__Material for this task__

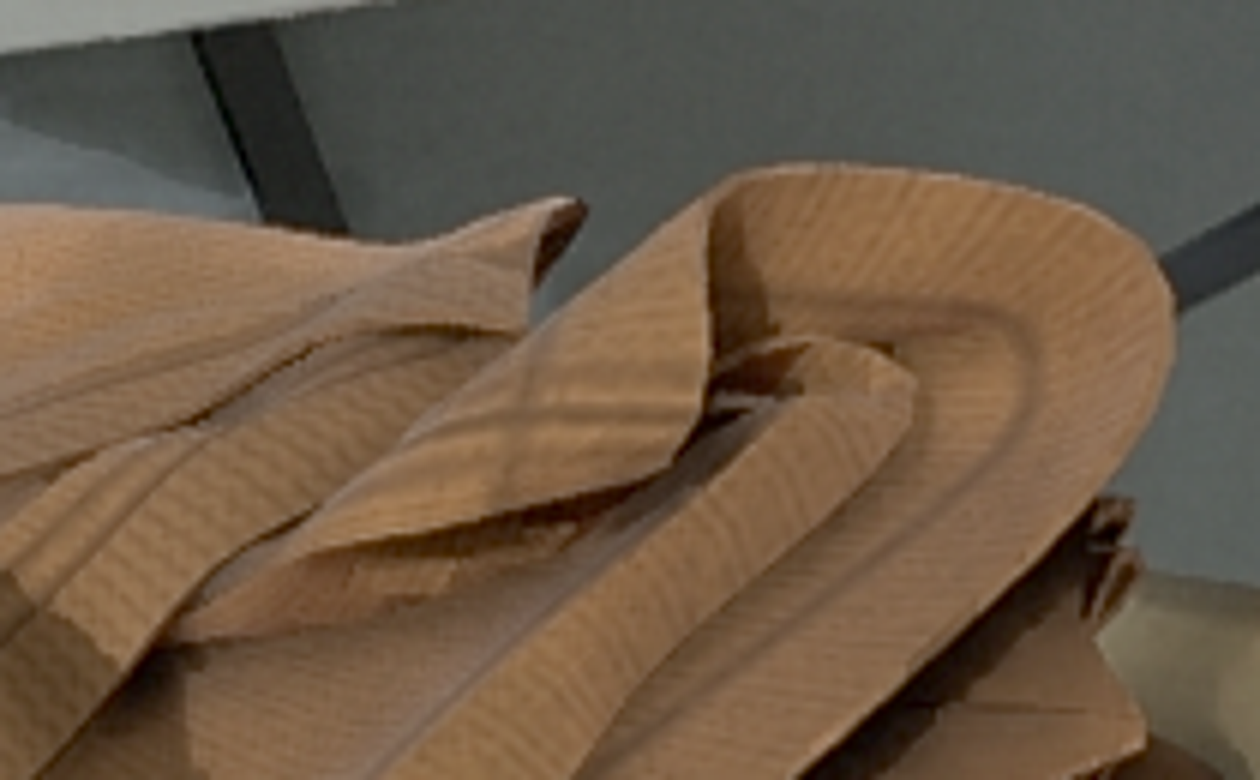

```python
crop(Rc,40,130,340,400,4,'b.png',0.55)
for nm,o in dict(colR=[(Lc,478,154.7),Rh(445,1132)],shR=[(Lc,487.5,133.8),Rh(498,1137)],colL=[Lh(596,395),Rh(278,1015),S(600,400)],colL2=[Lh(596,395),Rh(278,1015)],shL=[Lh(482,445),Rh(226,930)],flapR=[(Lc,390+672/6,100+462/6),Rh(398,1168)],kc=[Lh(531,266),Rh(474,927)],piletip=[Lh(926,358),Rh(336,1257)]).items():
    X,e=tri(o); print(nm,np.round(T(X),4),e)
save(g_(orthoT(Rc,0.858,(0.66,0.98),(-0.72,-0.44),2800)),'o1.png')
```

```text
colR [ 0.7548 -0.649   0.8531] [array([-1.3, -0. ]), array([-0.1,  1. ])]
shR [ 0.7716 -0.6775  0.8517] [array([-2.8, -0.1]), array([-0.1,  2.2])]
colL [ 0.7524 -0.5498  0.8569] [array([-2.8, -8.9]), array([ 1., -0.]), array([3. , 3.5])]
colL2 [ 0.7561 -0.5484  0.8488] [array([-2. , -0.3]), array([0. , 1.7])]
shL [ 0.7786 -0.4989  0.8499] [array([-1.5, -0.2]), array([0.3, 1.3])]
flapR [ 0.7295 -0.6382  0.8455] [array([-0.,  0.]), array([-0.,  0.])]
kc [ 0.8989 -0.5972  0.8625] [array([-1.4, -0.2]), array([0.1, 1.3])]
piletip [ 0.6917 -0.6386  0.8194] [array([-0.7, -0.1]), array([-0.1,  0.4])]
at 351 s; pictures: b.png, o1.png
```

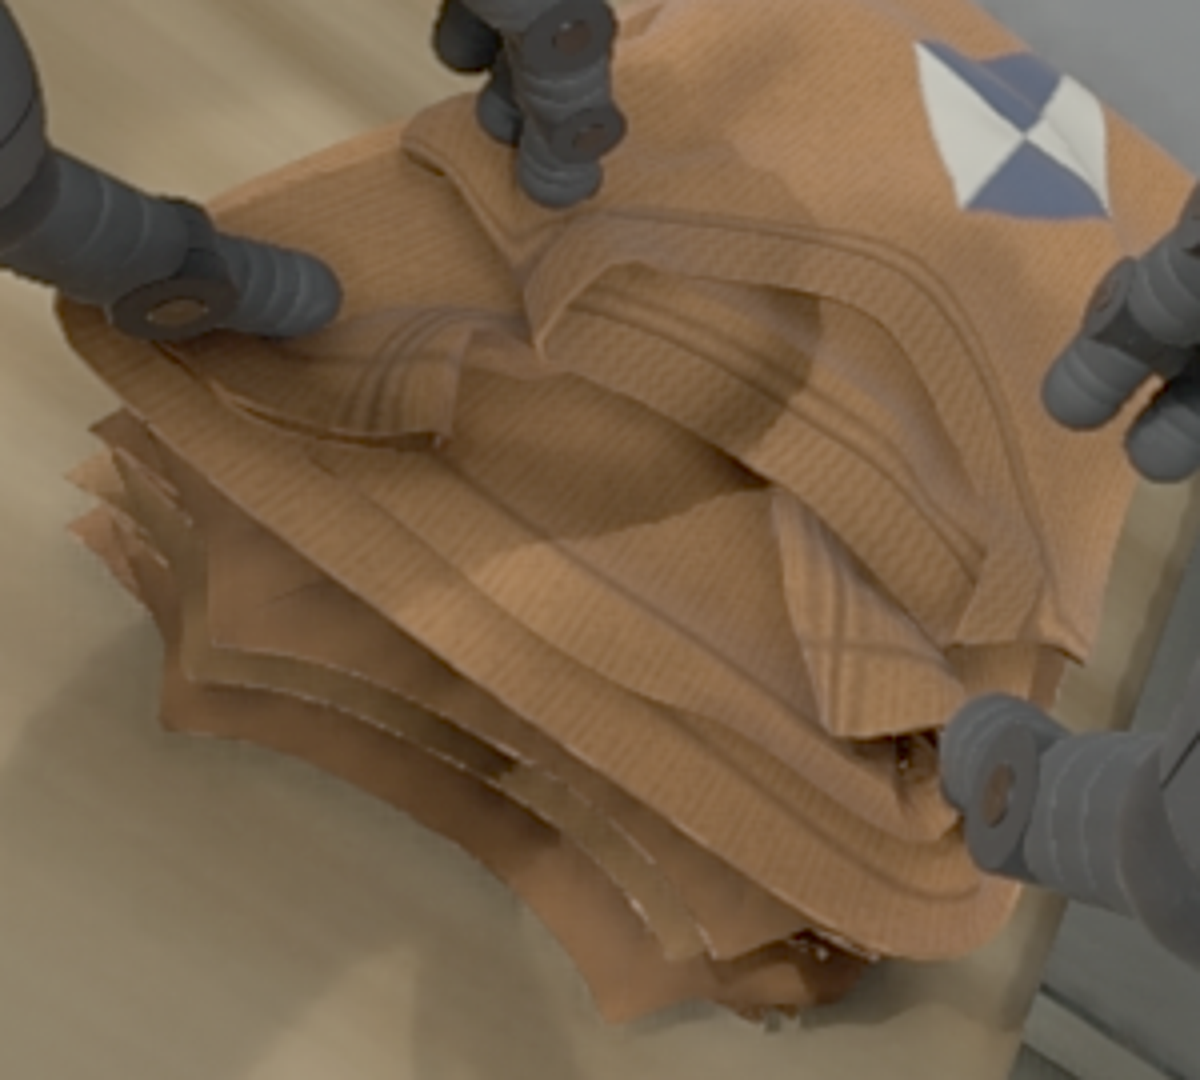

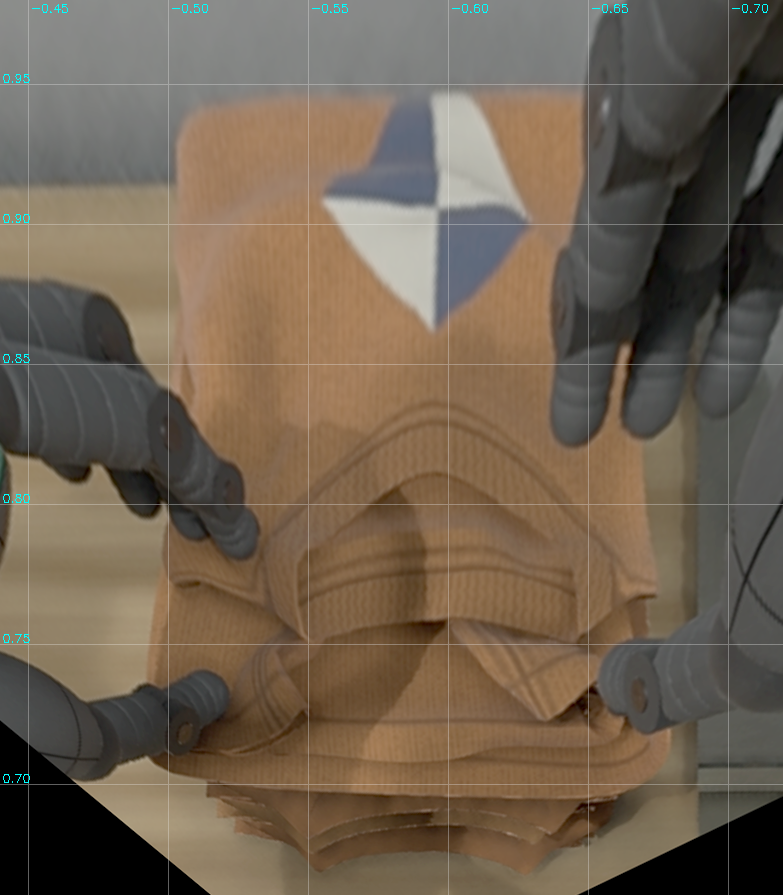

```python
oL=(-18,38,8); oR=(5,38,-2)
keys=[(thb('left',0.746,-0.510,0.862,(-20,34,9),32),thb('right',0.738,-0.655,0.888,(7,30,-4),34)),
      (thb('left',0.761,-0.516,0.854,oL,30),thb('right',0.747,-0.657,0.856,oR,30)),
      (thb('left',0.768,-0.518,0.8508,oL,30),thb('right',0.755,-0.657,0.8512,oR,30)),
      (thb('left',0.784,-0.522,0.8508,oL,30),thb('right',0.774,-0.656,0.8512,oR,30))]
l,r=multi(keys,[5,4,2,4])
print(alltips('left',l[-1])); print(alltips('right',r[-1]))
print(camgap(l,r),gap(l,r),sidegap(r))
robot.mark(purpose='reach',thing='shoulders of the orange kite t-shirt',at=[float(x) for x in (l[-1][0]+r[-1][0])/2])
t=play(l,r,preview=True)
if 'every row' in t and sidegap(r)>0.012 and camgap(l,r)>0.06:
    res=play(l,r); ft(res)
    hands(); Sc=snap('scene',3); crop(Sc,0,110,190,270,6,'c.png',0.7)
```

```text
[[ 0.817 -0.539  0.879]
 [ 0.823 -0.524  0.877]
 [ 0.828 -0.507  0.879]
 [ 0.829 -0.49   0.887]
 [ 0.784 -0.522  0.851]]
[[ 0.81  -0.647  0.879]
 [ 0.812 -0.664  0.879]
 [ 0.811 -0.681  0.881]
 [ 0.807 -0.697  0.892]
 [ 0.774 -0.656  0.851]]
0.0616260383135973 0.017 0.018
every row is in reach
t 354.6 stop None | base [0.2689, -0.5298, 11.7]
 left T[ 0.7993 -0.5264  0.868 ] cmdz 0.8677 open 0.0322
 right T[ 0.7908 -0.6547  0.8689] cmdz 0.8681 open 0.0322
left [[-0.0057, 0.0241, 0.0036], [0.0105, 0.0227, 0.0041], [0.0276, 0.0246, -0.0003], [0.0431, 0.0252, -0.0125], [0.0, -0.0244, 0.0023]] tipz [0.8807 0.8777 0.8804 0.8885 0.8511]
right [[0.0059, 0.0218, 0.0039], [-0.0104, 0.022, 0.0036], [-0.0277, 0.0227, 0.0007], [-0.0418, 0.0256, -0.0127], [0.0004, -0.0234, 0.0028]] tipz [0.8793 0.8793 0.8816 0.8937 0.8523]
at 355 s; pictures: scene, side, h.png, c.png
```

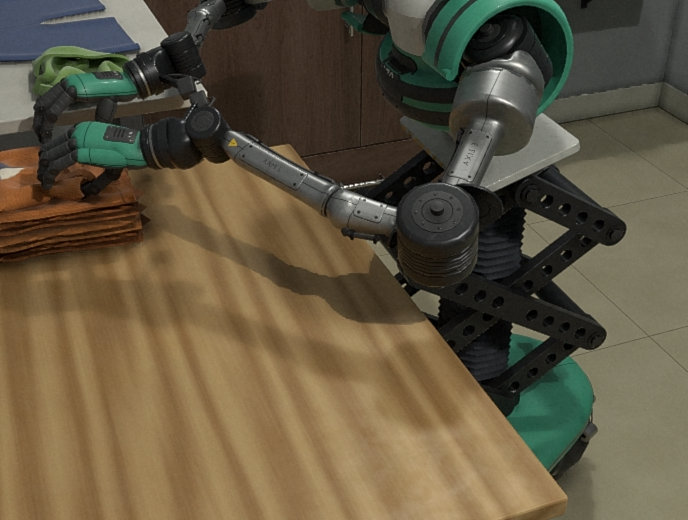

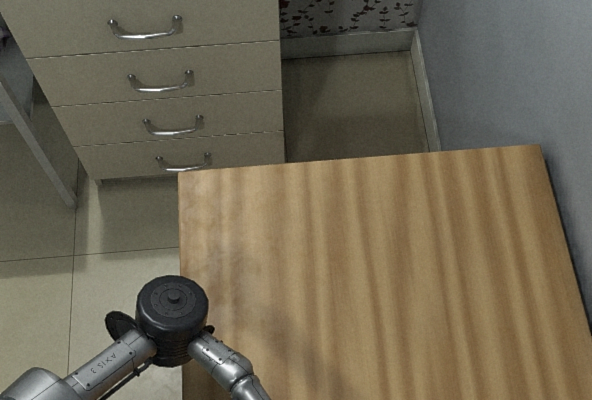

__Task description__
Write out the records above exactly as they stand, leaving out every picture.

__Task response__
```python
crop(Rc,40,130,340,400,4,'b.png',0.55)
for nm,o in dict(colR=[(Lc,478,154.7),Rh(445,1132)],shR=[(Lc,487.5,133.8),Rh(498,1137)],colL=[Lh(596,395),Rh(278,1015),S(600,400)],colL2=[Lh(596,395),Rh(278,1015)],shL=[Lh(482,445),Rh(226,930)],flapR=[(Lc,390+672/6,100+462/6),Rh(398,1168)],kc=[Lh(531,266),Rh(474,927)],piletip=[Lh(926,358),Rh(336,1257)]).items():
    X,e=tri(o); print(nm,np.round(T(X),4),e)
save(g_(orthoT(Rc,0.858,(0.66,0.98),(-0.72,-0.44),2800)),'o1.png')
```

```text
colR [ 0.7548 -0.649   0.8531] [array([-1.3, -0. ]), array([-0.1,  1. ])]
shR [ 0.7716 -0.6775  0.8517] [array([-2.8, -0.1]), array([-0.1,  2.2])]
colL [ 0.7524 -0.5498  0.8569] [array([-2.8, -8.9]), array([ 1., -0.]), array([3. , 3.5])]
colL2 [ 0.7561 -0.5484  0.8488] [array([-2. , -0.3]), array([0. , 1.7])]
shL [ 0.7786 -0.4989  0.8499] [array([-1.5, -0.2]), array([0.3, 1.3])]
flapR [ 0.7295 -0.6382  0.8455] [array([-0.,  0.]), array([-0.,  0.])]
kc [ 0.8989 -0.5972  0.8625] [array([-1.4, -0.2]), array([0.1, 1.3])]
piletip [ 0.6917 -0.6386  0.8194] [array([-0.7, -0.1]), array([-0.1,  0.4])]
at 351 s; pictures: b.png, o1.png
```



```python
oL=(-18,38,8); oR=(5,38,-2)
keys=[(thb('left',0.746,-0.510,0.862,(-20,34,9),32),thb('right',0.738,-0.655,0.888,(7,30,-4),34)),
      (thb('left',0.761,-0.516,0.854,oL,30),thb('right',0.747,-0.657,0.856,oR,30)),
      (thb('left',0.768,-0.518,0.8508,oL,30),thb('right',0.755,-0.657,0.8512,oR,30)),
      (thb('left',0.784,-0.522,0.8508,oL,30),thb('right',0.774,-0.656,0.8512,oR,30))]
l,r=multi(keys,[5,4,2,4])
print(alltips('left',l[-1])); print(alltips('right',r[-1]))
print(camgap(l,r),gap(l,r),sidegap(r))
robot.mark(purpose='reach',thing='shoulders of the orange kite t-shirt',at=[float(x) for x in (l[-1][0]+r[-1][0])/2])
t=play(l,r,preview=True)
if 'every row' in t and sidegap(r)>0.012 and camgap(l,r)>0.06:
    res=play(l,r); ft(res)
    hands(); Sc=snap('scene',3); crop(Sc,0,110,190,270,6,'c.png',0.7)
```

```text
[[ 0.817 -0.539  0.879]
 [ 0.823 -0.524  0.877]
 [ 0.828 -0.507  0.879]
 [ 0.829 -0.49   0.887]
 [ 0.784 -0.522  0.851]]
[[ 0.81  -0.647  0.879]
 [ 0.812 -0.664  0.879]
 [ 0.811 -0.681  0.881]
 [ 0.807 -0.697  0.892]
 [ 0.774 -0.656  0.851]]
0.0616260383135973 0.017 0.018
every row is in reach
t 354.6 stop None | base [0.2689, -0.5298, 11.7]
 left T[ 0.7993 -0.5264  0.868 ] cmdz 0.8677 open 0.0322
 right T[ 0.7908 -0.6547  0.8689] cmdz 0.8681 open 0.0322
left [[-0.0057, 0.0241, 0.0036], [0.0105, 0.0227, 0.0041], [0.0276, 0.0246, -0.0003], [0.0431, 0.0252, -0.0125], [0.0, -0.0244, 0.0023]] tipz [0.8807 0.8777 0.8804 0.8885 0.8511]
right [[0.0059, 0.0218, 0.0039], [-0.0104, 0.022, 0.0036], [-0.0277, 0.0227, 0.0007], [-0.0418, 0.0256, -0.0127], [0.0004, -0.0234, 0.0028]] tipz [0.8793 0.8793 0.8816 0.8937 0.8523]
at 355 s; pictures: scene, side, h.png, c.png
```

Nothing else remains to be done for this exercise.